How does your role model traditional medicine hospital look like?
It is high time the Federal Government allowed traditional hospitals to run side by side allopathic hospitals. It will be situated in the hospital premises, and a patient can decide where to obtain treatment as it obtains in China and India. Both orthodox and traditional doctors work hand in hand. That relationship is non existence in Nigeria. Way forward is a cordial relationship to exist between both in Nigeria for the sake of patients. If such hospital exists and solely funded by the Federal Government, many healers with potent herbal answers will come out and surrender to the hospital, so far their potency is guaranteed. Now, most of them are in the hinterland just treating within their communities. When they die, their knowledge dies with them. Western medicine and drugs originated from herbs.
What does the future hold for traditional medicine in Nigeria?
It can’t die. It is viable. It is lucrative. These problems will go away one day and a new day will break. Whoever made it happen both at the national and individual levels, their names will be in gold and their memories written on the sands of time. This is because people prefer herbal medicine to synthetics. It is affordable, accessible, available and natural.
You were alleged to have served some jail terms outside the country, what precisely happened?
I have never been jailed in or outside the country. This is not a new rumour. This is purely the work of enemies of progress. They do not understand how the prosperity comes. They cannot believe that selling of herbal medicine could be this lucrative.

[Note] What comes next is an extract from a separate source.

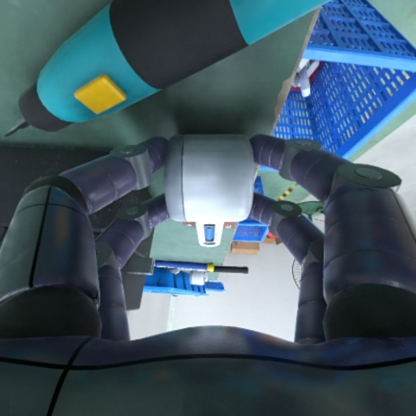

I started in a single room. I moved to a three-bed-room apartment. Then I moved to the five-bedroom at St Finbars, and to Somolu to consult. I invested in real estate that yielded my personal house and the hotels, which in turn are serving me and the business. This is because I did not eat my seeds, but replanted them, which is now putting food on my table.
I have always used my experience to encourage my co-practitioners to grow their business, instead to eating the profit. They should learn to plough their profits back into the business, which in turn will grow and take care of their needs. If they do not sacrifice now, but live large, there is no way the business will grow, because ‘owo owo, eniyan kan kii fi kole– (you do not use money meant for business to build a house). I invested in advertising through ‘Alaafia Tayo’, which gradually changed people’s mindset about traditional medicines. When you consolidate your business to a certain level, you can relax and it will be serving you naturally. I am not bothered because it has gone on for more than 20years. It is all about progress in life. You see, if I have not progressed from’ Alaafia tayo’ to ‘YEMKEM’ they won’t talk about me. I have moved from talking on television to concentrating on the business’ expansion. Now that they do not see me on television again they concocted that rumour. Foundation is important.
When I commissioned this head office in Egbeda in 2001, many things were said and it boiled down to the fact that they do not understand how a healer can build such edifice. Likewise in 2003 in Ekiti. Not to talk of Pathfinder Hotel in 2007. All these amounted to progress in life. The truth is that those rumour mongers have never seen much established traditional practitioners like in the rest of the world, such as the late Sosobala Mbatha, who took the first step to own an airport in a small South African country town. He had two private jets, completed the landing strip, next to his house. A modern-style marching band, and a very modern car, for a traditional, but very successful, South African herbal healer. He was a multibillionaire in dollars. Mine is like peanut to some of my herbal healer-friends in other countries. Those mongers see practitioners as illiterates. I am yet to have a private jet. They wil see more successful traditional practitioners soon.